Em Mulheres, Bukowski conta as aventuras sexuais de Henry Chinaski, um escritor alcoólatra que tem o dom de conquistar belas mulheres mais jovens. Seu maior atrativo é a honestidade, ele não ilude as mulheres com falsas promessas. Após quatro anos de jejum sexual, ele decide voltar a ativa e até o final do livro se perde a conta de quantas parceiras ele se relacionou. E para ele tudo se resume a sexo.

A narrativa parece estar em um ciclo, mas, a cada mulher, a história se inova. Charles Bukowski é conhecido como “velho safado”. O livro Mulheres teria sido baseado em suas aventuras e o personagem Chinaski seria seu alter ego.

A obra é indicada somente para maiores de idade, pois contém cenas de sexo e linguagem obscena.

* Ilustração de capa de livro

A cidade do sol

“Atenção mulheres: vocês deverão permanecer em casa. Não é adequado uma mulher circular pelas ruas sem estar indo a um local determinado. Quem sair de casa deverá se fazer acompanhar de um mahram, um parente de sexo masculino. A mulher que for apanhada sozinha na rua será espancada e mandada de volta para casa”.
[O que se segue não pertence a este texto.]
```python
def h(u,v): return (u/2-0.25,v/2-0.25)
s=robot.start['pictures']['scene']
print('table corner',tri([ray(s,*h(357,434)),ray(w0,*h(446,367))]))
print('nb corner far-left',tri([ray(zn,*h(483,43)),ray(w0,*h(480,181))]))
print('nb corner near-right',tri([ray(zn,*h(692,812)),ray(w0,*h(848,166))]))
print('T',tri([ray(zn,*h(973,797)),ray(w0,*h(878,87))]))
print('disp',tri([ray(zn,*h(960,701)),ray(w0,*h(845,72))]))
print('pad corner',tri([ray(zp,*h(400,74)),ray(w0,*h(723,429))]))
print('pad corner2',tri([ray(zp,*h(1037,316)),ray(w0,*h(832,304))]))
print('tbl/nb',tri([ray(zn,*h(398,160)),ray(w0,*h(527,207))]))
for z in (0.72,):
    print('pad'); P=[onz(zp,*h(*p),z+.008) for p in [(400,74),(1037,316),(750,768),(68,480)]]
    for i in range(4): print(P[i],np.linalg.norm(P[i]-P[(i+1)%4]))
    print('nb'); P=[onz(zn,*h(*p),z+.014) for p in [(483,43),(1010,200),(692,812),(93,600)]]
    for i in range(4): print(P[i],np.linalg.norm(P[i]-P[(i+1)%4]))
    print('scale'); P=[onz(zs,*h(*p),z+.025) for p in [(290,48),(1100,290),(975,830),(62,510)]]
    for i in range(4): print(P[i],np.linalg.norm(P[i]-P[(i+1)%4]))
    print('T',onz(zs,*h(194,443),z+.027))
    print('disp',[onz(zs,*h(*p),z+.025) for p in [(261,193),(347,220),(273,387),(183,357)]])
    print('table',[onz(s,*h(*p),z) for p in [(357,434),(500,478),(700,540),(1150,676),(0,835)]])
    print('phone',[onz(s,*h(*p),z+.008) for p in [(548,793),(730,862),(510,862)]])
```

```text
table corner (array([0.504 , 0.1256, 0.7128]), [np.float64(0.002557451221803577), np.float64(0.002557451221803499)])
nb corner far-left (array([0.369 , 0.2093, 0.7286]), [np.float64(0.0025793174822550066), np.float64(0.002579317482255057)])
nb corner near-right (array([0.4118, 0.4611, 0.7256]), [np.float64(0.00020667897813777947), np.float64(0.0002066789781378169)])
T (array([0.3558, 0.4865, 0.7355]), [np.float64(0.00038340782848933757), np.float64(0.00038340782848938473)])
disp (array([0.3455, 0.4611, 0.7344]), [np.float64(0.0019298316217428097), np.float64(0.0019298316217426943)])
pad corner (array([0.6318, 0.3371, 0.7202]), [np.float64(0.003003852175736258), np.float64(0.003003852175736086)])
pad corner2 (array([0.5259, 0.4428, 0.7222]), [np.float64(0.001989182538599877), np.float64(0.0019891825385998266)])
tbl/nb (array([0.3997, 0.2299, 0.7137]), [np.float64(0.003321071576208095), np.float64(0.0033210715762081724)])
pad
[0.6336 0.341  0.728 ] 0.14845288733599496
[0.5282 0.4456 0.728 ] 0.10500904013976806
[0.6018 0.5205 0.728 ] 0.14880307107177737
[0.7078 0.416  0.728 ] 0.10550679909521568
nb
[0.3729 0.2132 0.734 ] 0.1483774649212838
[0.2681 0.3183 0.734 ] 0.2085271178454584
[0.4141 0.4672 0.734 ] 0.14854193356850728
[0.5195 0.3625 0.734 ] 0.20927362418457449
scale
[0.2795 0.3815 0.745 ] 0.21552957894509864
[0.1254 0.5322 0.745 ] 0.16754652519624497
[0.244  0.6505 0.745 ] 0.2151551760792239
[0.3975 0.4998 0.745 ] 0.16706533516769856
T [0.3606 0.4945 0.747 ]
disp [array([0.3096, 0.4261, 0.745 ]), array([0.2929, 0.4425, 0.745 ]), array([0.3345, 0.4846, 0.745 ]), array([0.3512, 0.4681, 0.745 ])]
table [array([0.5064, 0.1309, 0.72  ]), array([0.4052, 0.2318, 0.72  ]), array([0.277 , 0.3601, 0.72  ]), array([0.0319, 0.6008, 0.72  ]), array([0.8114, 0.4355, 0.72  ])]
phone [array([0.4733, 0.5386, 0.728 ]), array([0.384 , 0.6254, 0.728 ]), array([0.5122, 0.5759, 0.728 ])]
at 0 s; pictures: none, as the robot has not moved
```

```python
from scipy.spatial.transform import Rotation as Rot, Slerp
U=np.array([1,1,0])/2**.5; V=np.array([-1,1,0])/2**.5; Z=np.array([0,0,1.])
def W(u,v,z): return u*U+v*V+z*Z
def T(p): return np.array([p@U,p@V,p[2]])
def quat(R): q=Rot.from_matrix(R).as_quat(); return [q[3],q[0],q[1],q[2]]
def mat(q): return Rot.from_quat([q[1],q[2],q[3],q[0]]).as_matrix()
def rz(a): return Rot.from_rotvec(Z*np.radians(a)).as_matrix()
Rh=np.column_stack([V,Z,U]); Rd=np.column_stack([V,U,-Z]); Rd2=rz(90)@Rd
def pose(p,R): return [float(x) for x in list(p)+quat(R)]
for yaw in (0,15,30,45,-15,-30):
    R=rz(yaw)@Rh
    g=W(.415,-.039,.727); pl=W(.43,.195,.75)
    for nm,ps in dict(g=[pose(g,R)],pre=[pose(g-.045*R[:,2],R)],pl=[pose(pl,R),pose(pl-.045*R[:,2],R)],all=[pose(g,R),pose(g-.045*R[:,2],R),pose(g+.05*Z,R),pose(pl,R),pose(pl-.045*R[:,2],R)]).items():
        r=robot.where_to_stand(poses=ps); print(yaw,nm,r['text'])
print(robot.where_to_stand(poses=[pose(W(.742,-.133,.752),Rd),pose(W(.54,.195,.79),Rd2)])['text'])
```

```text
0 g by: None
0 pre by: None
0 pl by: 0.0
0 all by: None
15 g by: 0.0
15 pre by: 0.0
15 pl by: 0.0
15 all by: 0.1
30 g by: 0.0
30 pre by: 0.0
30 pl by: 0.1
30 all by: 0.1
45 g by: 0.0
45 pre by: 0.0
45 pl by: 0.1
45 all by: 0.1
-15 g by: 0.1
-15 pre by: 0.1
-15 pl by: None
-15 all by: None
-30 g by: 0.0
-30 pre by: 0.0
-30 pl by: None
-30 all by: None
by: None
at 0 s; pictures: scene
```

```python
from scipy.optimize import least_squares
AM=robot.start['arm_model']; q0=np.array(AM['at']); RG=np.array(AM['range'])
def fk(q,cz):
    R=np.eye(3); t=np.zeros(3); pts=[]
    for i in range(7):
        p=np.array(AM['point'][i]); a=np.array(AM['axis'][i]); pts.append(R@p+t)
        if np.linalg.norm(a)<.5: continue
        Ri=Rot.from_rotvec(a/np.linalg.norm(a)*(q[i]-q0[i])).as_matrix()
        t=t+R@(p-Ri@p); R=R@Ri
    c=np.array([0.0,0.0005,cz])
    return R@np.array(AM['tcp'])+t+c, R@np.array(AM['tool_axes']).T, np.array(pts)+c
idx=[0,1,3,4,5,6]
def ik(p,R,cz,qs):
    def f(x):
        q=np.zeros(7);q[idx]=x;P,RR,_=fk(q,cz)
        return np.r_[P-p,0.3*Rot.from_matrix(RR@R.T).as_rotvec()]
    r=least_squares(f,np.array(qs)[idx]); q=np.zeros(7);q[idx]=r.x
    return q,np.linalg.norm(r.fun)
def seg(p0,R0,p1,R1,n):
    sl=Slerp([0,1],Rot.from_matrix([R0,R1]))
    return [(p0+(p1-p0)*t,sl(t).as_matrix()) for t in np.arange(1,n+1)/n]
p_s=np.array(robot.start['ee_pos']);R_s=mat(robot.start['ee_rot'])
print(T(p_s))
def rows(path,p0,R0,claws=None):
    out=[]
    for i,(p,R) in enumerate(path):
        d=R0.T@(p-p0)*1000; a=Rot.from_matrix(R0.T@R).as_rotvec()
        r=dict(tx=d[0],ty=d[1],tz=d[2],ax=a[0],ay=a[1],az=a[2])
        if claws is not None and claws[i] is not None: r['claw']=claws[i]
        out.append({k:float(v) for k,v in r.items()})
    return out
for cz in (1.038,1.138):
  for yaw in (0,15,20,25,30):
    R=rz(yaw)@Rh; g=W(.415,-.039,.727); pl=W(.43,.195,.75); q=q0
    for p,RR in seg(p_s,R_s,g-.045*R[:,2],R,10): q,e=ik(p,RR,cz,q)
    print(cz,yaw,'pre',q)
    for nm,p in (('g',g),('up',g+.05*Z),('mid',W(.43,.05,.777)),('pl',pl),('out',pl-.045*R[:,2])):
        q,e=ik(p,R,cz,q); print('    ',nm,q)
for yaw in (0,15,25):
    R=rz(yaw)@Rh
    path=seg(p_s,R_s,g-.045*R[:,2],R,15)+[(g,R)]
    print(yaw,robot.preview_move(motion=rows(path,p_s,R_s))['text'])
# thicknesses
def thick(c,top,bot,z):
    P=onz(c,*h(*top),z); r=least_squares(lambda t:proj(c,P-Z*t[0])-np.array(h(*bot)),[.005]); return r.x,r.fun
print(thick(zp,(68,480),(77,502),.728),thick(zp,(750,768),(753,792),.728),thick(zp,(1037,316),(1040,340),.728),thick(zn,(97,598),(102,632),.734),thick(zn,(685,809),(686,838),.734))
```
Depois do sucesso de críticas e vendas “O caçador de pipas”, Khaled Hosseini volta com o seu segundo livro, A cidade do sol. O livro foi lançado em 2007 e permaneceu por 21 semanas na lista do the new york times best-seller de ficção, atingindo 100 milhões de leitores.

A história tem como tema central duas mulheres afegãs que, seguindo a tradição do país, foram compradas como esposas do sapateiro Rashid. As mulheres tinham o dever de cozinhar, limpar, ter filhos e servir ao marido em todos os seus desejos com perfeição, simplesmente por serem mulheres. Quando a situação foge do controle, muitos maridos partem para a agressão, atitude socialmente aceita, já que muitos crimes, ou atos considerados crimes – como sorrir em público – são punidos com espancamentos. E nesta família não é diferente. Até que as esposas tomam uma atitude.

A maneira como o autor retrata a vida e o sofrimento das personagens Mariam e Laila faz com que o leitor sinta a dor, o sofrimento e o desespero vividos por elas. A história, mesmo sendo uma ficção, é a realidade de muitas mulheres pelo mundo inteiro e a maneira como é contada aproxima o leitor dessa realidade.